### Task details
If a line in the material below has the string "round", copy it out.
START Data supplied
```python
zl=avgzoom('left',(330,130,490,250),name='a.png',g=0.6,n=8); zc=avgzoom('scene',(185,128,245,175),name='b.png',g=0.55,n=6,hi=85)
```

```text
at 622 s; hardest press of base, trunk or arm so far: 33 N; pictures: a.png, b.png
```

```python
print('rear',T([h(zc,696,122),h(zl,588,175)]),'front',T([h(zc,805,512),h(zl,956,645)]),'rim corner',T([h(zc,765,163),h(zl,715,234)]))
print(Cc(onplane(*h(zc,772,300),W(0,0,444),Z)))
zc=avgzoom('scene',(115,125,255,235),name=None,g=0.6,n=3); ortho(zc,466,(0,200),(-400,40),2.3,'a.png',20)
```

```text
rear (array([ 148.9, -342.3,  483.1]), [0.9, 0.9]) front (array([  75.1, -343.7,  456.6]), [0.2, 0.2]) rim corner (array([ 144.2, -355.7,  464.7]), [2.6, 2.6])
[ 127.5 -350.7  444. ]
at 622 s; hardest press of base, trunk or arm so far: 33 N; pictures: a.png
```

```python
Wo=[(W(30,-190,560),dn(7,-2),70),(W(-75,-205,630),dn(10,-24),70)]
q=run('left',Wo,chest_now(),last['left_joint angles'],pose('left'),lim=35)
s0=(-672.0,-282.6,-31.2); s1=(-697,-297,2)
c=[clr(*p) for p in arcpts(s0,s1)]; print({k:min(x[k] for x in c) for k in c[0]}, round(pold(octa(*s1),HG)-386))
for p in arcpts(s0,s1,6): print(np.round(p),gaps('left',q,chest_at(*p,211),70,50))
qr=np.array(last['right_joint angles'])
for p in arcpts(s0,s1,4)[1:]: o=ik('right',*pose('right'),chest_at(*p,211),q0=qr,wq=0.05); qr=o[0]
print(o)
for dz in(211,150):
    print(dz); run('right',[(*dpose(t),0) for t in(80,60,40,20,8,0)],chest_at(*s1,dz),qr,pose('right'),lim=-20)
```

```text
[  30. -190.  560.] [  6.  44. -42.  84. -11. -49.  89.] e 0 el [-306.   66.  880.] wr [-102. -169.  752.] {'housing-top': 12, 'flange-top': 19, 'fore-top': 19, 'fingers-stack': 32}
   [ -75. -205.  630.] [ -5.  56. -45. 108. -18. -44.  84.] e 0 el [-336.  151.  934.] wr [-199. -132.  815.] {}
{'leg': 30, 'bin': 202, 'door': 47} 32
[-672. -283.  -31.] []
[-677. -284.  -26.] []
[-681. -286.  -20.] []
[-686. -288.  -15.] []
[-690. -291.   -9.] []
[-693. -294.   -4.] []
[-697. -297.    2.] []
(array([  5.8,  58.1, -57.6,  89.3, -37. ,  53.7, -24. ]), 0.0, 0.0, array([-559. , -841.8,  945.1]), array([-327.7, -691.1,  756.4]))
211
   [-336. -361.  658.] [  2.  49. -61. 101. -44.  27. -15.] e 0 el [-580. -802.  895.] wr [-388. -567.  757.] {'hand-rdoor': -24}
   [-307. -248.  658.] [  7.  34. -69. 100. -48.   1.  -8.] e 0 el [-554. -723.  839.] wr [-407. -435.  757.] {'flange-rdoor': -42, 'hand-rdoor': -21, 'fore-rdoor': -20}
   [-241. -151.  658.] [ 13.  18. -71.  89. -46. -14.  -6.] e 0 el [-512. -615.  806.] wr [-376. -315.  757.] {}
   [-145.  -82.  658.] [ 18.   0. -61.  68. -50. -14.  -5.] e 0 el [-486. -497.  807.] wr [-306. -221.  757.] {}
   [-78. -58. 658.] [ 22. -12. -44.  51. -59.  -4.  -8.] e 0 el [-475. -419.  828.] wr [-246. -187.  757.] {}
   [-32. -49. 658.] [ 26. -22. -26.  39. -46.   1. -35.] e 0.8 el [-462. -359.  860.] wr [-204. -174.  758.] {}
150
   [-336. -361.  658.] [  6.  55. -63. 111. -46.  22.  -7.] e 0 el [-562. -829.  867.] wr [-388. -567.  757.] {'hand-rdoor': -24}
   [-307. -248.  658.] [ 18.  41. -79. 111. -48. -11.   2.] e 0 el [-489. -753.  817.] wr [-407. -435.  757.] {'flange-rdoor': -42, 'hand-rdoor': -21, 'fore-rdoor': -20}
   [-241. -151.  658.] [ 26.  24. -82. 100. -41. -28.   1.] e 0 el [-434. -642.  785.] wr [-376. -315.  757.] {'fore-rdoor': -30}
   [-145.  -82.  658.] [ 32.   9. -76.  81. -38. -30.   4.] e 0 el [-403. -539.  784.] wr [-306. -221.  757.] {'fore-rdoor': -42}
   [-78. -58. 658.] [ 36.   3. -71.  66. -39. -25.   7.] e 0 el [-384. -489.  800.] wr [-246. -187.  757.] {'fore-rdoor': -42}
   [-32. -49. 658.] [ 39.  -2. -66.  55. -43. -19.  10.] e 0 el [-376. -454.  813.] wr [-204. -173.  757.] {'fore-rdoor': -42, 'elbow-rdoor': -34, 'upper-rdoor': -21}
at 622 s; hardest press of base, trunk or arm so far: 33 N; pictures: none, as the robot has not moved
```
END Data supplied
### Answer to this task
c=[clr(*p) for p in arcpts(s0,s1)]; print({k:min(x[k] for x in c) for k in c[0]}, round(pold(octa(*s1),HG)-386))
for p in arcpts(s0,s1,6): print(np.round(p),gaps('left',q,chest_at(*p,211),70,50))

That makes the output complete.